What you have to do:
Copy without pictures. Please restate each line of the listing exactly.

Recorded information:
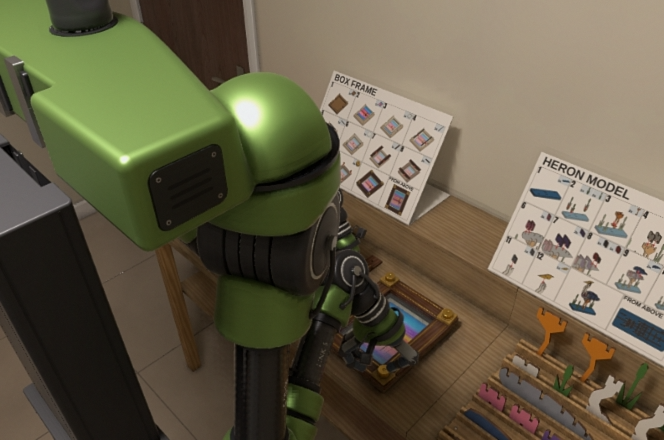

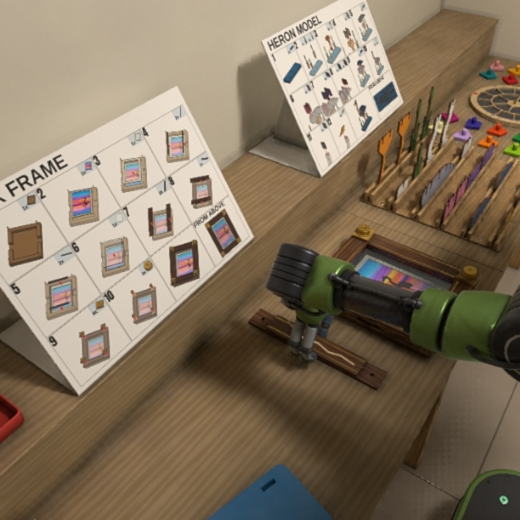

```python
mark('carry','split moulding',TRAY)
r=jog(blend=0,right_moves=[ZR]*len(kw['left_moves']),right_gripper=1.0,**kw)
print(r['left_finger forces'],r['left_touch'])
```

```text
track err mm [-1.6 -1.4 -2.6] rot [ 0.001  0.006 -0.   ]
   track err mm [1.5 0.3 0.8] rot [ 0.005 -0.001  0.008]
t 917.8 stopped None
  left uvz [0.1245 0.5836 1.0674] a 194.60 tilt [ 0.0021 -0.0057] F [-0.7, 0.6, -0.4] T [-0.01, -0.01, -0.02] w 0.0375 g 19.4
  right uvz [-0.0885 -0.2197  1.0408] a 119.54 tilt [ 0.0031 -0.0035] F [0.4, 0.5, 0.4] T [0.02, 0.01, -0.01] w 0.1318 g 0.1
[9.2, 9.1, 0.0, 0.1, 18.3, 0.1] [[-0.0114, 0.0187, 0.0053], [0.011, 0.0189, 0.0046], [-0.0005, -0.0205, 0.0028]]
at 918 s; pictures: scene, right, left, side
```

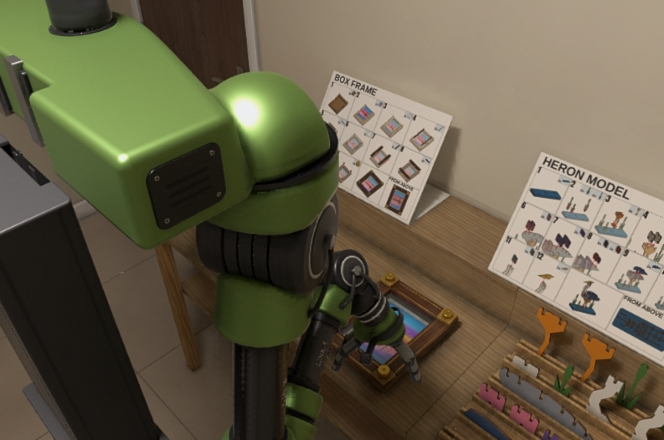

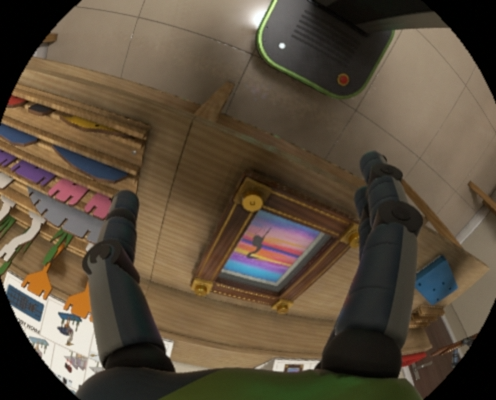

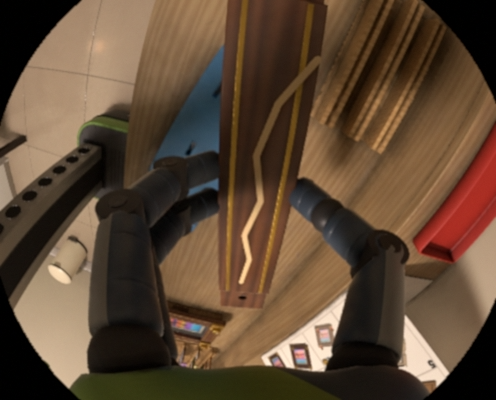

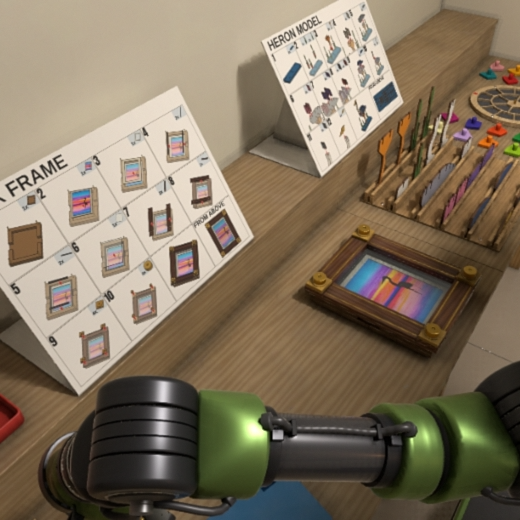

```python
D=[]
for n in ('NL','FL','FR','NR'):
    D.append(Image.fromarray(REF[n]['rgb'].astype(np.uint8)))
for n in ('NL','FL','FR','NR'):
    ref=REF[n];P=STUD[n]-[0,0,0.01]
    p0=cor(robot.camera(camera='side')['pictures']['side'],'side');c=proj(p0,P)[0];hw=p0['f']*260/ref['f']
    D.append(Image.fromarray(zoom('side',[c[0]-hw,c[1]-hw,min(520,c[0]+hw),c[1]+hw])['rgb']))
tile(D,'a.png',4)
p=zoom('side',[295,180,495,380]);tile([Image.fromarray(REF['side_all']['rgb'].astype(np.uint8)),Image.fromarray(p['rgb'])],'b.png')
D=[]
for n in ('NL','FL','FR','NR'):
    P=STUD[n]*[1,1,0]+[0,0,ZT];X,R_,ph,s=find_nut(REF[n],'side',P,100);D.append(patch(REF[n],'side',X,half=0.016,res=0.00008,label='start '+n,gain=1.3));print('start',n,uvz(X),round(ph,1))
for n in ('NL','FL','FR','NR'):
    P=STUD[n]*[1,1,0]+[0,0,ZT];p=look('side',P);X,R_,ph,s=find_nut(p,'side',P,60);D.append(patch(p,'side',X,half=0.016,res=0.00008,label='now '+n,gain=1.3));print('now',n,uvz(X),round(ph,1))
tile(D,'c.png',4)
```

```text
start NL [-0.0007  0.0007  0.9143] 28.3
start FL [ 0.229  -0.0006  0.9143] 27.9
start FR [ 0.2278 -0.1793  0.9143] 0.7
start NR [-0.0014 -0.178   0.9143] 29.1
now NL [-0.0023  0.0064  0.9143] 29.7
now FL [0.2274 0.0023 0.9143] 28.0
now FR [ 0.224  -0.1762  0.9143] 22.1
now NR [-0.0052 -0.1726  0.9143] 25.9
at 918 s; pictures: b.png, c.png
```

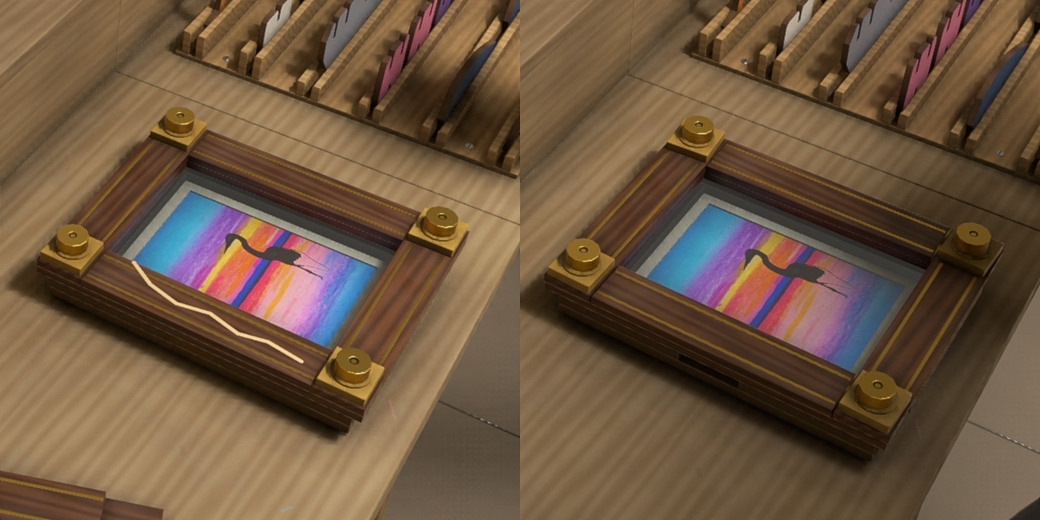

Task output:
```python
mark('carry','split moulding',TRAY)
r=jog(blend=0,right_moves=[ZR]*len(kw['left_moves']),right_gripper=1.0,**kw)
print(r['left_finger forces'],r['left_touch'])
```

```text
track err mm [-1.6 -1.4 -2.6] rot [ 0.001  0.006 -0.   ]
   track err mm [1.5 0.3 0.8] rot [ 0.005 -0.001  0.008]
t 917.8 stopped None
  left uvz [0.1245 0.5836 1.0674] a 194.60 tilt [ 0.0021 -0.0057] F [-0.7, 0.6, -0.4] T [-0.01, -0.01, -0.02] w 0.0375 g 19.4
  right uvz [-0.0885 -0.2197  1.0408] a 119.54 tilt [ 0.0031 -0.0035] F [0.4, 0.5, 0.4] T [0.02, 0.01, -0.01] w 0.1318 g 0.1
[9.2, 9.1, 0.0, 0.1, 18.3, 0.1] [[-0.0114, 0.0187, 0.0053], [0.011, 0.0189, 0.0046], [-0.0005, -0.0205, 0.0028]]
at 918 s; pictures: scene, right, left, side
```





```python
D=[]
for n in ('NL','FL','FR','NR'):
    D.append(Image.fromarray(REF[n]['rgb'].astype(np.uint8)))
for n in ('NL','FL','FR','NR'):
    ref=REF[n];P=STUD[n]-[0,0,0.01]
    p0=cor(robot.camera(camera='side')['pictures']['side'],'side');c=proj(p0,P)[0];hw=p0['f']*260/ref['f']
    D.append(Image.fromarray(zoom('side',[c[0]-hw,c[1]-hw,min(520,c[0]+hw),c[1]+hw])['rgb']))
tile(D,'a.png',4)
p=zoom('side',[295,180,495,380]);tile([Image.fromarray(REF['side_all']['rgb'].astype(np.uint8)),Image.fromarray(p['rgb'])],'b.png')
D=[]
for n in ('NL','FL','FR','NR'):
    P=STUD[n]*[1,1,0]+[0,0,ZT];X,R_,ph,s=find_nut(REF[n],'side',P,100);D.append(patch(REF[n],'side',X,half=0.016,res=0.00008,label='start '+n,gain=1.3));print('start',n,uvz(X),round(ph,1))
for n in ('NL','FL','FR','NR'):
    P=STUD[n]*[1,1,0]+[0,0,ZT];p=look('side',P);X,R_,ph,s=find_nut(p,'side',P,60);D.append(patch(p,'side',X,half=0.016,res=0.00008,label='now '+n,gain=1.3));print('now',n,uvz(X),round(ph,1))
tile(D,'c.png',4)
```

```text
start NL [-0.0007  0.0007  0.9143] 28.3
start FL [ 0.229  -0.0006  0.9143] 27.9
start FR [ 0.2278 -0.1793  0.9143] 0.7
start NR [-0.0014 -0.178   0.9143] 29.1
now NL [-0.0023  0.0064  0.9143] 29.7
now FL [0.2274 0.0023 0.9143] 28.0
now FR [ 0.224  -0.1762  0.9143] 22.1
now NR [-0.0052 -0.1726  0.9143] 25.9
at 918 s; pictures: b.png, c.png
```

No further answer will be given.